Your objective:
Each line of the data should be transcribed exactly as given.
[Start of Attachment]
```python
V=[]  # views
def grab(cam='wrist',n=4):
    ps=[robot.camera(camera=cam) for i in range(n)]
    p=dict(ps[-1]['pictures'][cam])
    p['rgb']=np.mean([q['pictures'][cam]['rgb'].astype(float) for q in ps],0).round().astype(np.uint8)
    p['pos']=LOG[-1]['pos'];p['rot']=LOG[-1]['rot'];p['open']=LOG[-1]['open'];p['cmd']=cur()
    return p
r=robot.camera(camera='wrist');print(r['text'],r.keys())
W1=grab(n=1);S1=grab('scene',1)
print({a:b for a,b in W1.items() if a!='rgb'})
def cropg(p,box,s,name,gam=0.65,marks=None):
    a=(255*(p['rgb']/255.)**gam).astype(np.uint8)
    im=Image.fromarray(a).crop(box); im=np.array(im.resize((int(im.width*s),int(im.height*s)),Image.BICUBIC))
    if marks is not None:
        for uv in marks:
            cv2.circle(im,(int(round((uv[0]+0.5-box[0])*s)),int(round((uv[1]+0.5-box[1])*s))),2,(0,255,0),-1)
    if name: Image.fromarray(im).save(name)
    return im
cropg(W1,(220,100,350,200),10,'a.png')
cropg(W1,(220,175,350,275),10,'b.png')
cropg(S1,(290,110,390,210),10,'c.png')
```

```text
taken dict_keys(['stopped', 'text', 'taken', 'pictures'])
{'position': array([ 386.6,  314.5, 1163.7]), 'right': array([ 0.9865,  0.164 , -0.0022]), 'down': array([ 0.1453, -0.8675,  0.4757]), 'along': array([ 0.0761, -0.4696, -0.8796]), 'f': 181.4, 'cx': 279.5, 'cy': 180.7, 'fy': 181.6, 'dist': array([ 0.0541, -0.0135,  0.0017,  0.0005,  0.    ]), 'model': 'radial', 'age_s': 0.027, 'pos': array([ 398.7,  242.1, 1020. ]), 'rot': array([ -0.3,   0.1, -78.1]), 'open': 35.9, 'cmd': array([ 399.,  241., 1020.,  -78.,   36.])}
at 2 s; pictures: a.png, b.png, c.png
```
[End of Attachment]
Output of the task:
```python
V=[]  # views
def grab(cam='wrist',n=4):
    ps=[robot.camera(camera=cam) for i in range(n)]
    p=dict(ps[-1]['pictures'][cam])
    p['rgb']=np.mean([q['pictures'][cam]['rgb'].astype(float) for q in ps],0).round().astype(np.uint8)
    p['pos']=LOG[-1]['pos'];p['rot']=LOG[-1]['rot'];p['open']=LOG[-1]['open'];p['cmd']=cur()
    return p
r=robot.camera(camera='wrist');print(r['text'],r.keys())
W1=grab(n=1);S1=grab('scene',1)
print({a:b for a,b in W1.items() if a!='rgb'})
def cropg(p,box,s,name,gam=0.65,marks=None):
    a=(255*(p['rgb']/255.)**gam).astype(np.uint8)
    im=Image.fromarray(a).crop(box); im=np.array(im.resize((int(im.width*s),int(im.height*s)),Image.BICUBIC))
    if marks is not None:
        for uv in marks:
            cv2.circle(im,(int(round((uv[0]+0.5-box[0])*s)),int(round((uv[1]+0.5-box[1])*s))),2,(0,255,0),-1)
    if name: Image.fromarray(im).save(name)
    return im
cropg(W1,(220,100,350,200),10,'a.png')
cropg(W1,(220,175,350,275),10,'b.png')
cropg(S1,(290,110,390,210),10,'c.png')
```

```text
taken dict_keys(['stopped', 'text', 'taken', 'pictures'])
{'position': array([ 386.6,  314.5, 1163.7]), 'right': array([ 0.9865,  0.164 , -0.0022]), 'down': array([ 0.1453, -0.8675,  0.4757]), 'along': array([ 0.0761, -0.4696, -0.8796]), 'f': 181.4, 'cx': 279.5, 'cy': 180.7, 'fy': 181.6, 'dist': array([ 0.0541, -0.0135,  0.0017,  0.0005,  0.    ]), 'model': 'radial', 'age_s': 0.027, 'pos': array([ 398.7,  242.1, 1020. ]), 'rot': array([ -0.3,   0.1, -78.1]), 'open': 35.9, 'cmd': array([ 399.,  241., 1020.,  -78.,   36.])}
at 2 s; pictures: a.png, b.png, c.png
```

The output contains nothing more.